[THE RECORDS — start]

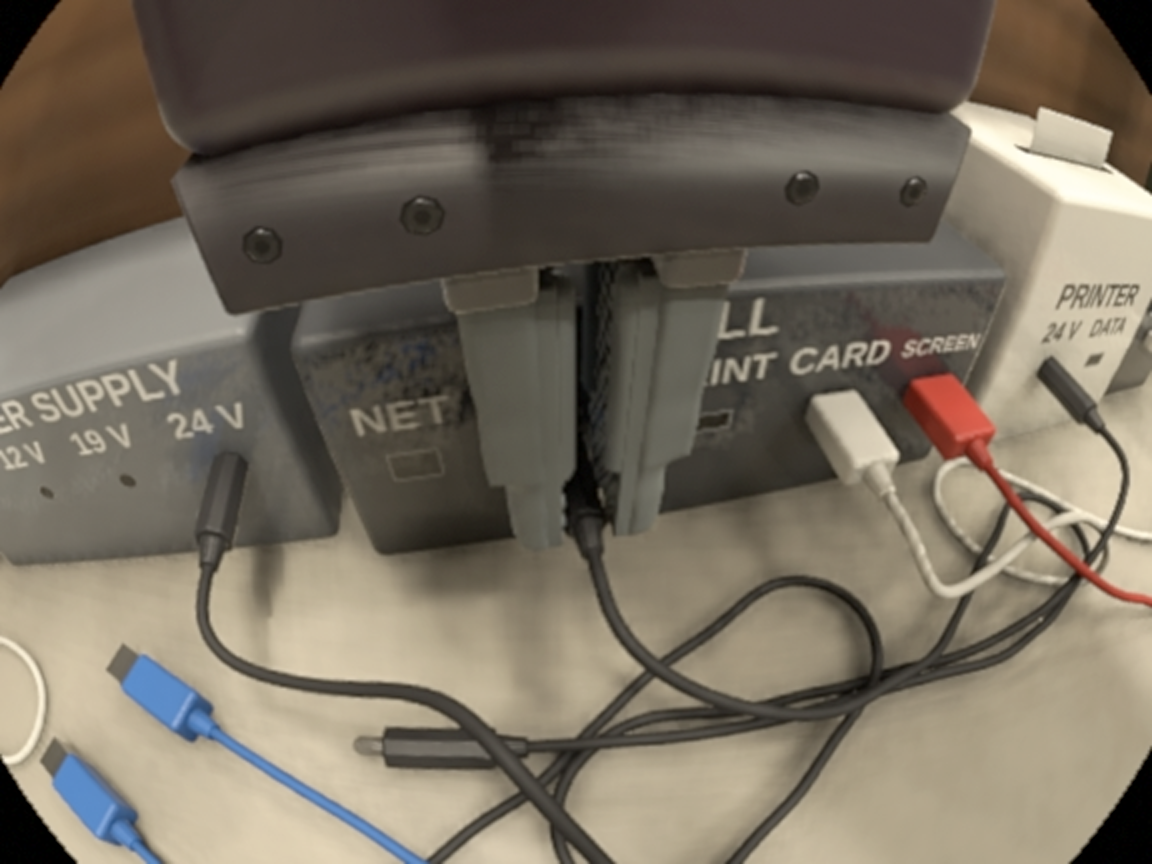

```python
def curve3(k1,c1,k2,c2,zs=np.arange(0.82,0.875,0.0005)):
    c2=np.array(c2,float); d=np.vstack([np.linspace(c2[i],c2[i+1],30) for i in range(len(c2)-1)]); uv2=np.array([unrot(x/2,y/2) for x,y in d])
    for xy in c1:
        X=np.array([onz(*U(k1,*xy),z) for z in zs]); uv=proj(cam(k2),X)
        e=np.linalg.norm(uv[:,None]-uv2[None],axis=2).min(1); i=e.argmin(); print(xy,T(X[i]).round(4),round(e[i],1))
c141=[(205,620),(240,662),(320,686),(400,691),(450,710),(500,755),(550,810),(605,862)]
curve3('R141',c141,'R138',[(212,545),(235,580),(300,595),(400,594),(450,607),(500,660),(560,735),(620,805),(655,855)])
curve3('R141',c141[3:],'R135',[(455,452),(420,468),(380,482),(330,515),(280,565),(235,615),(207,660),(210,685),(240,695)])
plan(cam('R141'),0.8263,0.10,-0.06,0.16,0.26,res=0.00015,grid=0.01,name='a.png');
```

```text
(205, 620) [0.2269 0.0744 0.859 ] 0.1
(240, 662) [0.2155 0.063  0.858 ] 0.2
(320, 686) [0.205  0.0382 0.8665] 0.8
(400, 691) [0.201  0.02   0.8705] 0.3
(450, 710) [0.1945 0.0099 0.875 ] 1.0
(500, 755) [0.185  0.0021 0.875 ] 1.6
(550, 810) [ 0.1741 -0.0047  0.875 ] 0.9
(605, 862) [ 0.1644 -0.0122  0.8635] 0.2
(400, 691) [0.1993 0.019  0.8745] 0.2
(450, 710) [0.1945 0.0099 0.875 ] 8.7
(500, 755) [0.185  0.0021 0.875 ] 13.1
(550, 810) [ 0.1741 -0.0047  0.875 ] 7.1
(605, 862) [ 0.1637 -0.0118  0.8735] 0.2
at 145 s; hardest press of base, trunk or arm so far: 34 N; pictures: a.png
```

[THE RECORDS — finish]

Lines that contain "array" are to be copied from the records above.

    c2=np.array(c2,float); d=np.vstack([np.linspace(c2[i],c2[i+1],30) for i in range(len(c2)-1)]); uv2=np.array([unrot(x/2,y/2) for x,y in d])
        X=np.array([onz(*U(k1,*xy),z) for z in zs]); uv=proj(cam(k2),X)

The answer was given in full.